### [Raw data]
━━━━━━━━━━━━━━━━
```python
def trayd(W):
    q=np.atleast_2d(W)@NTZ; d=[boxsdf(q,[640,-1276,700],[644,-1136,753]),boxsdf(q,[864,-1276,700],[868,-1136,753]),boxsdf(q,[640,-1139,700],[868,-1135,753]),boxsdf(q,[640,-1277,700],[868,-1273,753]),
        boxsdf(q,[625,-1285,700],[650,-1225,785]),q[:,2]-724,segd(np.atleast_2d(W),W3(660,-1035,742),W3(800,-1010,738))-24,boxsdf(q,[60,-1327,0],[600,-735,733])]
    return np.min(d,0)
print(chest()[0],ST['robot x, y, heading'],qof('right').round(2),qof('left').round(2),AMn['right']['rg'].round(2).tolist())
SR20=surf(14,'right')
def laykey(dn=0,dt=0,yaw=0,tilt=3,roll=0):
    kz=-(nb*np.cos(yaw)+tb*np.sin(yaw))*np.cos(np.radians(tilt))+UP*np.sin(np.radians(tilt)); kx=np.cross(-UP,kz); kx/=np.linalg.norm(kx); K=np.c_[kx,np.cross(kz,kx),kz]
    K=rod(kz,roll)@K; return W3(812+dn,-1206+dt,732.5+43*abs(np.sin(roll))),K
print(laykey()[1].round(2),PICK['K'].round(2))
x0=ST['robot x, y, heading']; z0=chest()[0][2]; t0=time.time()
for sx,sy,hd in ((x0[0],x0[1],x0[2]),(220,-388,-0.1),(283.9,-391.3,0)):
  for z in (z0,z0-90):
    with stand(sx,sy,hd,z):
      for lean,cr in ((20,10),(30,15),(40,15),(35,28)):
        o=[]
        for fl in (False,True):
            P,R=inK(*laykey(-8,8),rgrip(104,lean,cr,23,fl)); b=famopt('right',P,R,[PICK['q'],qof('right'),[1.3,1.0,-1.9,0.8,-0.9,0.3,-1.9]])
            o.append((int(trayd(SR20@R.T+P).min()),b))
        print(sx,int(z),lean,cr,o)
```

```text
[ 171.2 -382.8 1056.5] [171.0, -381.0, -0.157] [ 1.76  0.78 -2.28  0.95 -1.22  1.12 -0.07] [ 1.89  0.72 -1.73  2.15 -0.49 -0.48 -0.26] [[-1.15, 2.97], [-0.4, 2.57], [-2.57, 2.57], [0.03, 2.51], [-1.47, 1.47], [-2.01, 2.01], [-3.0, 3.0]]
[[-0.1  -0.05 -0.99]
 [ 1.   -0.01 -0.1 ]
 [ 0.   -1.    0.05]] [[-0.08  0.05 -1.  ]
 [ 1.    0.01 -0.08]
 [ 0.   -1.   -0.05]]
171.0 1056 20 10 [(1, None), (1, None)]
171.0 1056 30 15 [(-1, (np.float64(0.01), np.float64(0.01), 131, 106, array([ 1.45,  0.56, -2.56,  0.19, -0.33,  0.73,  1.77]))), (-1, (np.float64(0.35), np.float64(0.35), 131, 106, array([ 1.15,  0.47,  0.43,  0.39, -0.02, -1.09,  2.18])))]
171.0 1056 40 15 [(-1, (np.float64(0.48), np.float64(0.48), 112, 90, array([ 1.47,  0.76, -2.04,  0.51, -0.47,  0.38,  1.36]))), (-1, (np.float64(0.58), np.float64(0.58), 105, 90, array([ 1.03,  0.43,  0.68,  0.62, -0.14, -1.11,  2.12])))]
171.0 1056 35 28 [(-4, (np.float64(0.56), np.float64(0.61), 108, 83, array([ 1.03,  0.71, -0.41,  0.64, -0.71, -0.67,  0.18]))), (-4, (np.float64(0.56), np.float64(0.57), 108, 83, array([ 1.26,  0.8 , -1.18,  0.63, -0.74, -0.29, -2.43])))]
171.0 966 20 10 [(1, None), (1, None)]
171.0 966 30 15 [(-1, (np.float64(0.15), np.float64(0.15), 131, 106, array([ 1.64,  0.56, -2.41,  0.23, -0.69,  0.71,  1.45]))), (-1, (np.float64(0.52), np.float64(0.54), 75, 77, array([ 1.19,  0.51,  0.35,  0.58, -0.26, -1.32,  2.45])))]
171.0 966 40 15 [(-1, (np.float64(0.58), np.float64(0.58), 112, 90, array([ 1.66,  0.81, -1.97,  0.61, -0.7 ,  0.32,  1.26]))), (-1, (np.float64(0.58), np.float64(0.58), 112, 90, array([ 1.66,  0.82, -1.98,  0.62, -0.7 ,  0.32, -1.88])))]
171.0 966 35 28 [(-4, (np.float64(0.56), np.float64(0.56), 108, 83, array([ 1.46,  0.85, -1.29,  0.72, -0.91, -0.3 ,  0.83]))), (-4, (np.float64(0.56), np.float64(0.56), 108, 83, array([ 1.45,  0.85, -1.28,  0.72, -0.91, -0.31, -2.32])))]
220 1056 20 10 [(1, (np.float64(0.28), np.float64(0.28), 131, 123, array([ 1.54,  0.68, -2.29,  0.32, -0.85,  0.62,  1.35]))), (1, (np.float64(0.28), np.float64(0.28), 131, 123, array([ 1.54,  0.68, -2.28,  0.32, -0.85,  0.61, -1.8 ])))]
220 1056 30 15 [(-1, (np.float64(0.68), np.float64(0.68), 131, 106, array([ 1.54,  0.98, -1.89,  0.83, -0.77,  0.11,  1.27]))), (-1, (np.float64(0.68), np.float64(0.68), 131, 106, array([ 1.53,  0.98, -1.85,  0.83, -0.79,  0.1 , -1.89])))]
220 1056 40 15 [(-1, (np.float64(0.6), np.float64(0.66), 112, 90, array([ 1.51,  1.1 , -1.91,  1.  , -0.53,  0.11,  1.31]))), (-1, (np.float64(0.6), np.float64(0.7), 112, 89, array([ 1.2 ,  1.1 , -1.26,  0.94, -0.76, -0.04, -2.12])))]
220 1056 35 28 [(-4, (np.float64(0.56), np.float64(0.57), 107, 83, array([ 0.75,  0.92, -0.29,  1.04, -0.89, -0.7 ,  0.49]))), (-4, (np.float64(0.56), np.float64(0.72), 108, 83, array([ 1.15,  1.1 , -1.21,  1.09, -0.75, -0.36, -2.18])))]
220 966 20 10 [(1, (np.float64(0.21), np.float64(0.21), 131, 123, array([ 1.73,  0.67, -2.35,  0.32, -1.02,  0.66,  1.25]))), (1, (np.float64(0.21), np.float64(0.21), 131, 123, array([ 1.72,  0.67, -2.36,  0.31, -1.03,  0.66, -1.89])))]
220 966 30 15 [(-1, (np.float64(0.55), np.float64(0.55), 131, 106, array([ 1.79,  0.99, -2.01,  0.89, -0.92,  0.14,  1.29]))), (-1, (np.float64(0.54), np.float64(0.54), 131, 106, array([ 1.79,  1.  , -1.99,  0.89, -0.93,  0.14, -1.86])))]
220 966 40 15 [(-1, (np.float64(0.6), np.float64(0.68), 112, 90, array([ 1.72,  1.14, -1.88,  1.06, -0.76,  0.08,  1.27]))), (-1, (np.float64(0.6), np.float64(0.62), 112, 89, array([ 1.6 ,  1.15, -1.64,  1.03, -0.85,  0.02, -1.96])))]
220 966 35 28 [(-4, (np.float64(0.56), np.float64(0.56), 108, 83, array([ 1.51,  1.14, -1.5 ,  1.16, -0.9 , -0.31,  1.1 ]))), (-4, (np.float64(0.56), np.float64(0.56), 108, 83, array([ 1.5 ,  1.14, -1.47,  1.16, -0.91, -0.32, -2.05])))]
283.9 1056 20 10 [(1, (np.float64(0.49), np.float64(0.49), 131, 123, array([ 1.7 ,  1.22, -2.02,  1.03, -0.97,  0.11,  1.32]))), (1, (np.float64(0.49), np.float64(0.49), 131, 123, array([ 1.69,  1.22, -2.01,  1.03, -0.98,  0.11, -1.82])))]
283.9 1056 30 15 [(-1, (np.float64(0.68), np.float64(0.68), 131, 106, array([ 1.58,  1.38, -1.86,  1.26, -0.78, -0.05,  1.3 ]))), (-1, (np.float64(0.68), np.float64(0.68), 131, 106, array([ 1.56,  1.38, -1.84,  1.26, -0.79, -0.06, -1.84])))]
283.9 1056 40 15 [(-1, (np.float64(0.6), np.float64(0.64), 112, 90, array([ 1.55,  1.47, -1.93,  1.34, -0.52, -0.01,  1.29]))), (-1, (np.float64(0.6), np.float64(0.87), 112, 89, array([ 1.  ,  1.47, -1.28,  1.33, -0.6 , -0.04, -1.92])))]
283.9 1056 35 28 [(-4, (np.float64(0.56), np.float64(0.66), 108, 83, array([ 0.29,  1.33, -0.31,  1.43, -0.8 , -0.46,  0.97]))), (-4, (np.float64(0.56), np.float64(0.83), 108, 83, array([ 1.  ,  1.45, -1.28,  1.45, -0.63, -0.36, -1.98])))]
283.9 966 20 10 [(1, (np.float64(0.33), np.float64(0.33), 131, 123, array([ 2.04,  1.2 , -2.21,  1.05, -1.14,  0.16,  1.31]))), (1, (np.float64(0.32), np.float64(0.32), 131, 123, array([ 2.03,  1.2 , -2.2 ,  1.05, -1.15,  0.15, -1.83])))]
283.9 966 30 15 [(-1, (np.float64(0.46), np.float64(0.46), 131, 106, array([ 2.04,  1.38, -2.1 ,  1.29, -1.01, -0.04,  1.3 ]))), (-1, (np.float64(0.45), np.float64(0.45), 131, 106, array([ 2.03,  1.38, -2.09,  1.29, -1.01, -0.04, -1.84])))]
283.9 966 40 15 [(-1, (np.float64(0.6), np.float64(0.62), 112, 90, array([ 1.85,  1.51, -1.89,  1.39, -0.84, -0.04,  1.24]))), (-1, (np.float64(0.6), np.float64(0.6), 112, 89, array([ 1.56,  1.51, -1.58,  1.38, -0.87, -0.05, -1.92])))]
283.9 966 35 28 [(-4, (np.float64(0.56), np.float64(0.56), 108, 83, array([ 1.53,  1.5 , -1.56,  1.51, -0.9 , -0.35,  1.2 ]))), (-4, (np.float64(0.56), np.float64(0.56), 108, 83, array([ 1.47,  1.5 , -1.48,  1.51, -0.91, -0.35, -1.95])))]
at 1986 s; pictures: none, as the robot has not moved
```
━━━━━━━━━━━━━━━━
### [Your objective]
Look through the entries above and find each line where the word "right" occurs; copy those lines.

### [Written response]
print(chest()[0],ST['robot x, y, heading'],qof('right').round(2),qof('left').round(2),AMn['right']['rg'].round(2).tolist())
SR20=surf(14,'right')
            P,R=inK(*laykey(-8,8),rgrip(104,lean,cr,23,fl)); b=famopt('right',P,R,[PICK['q'],qof('right'),[1.3,1.0,-1.9,0.8,-0.9,0.3,-1.9]])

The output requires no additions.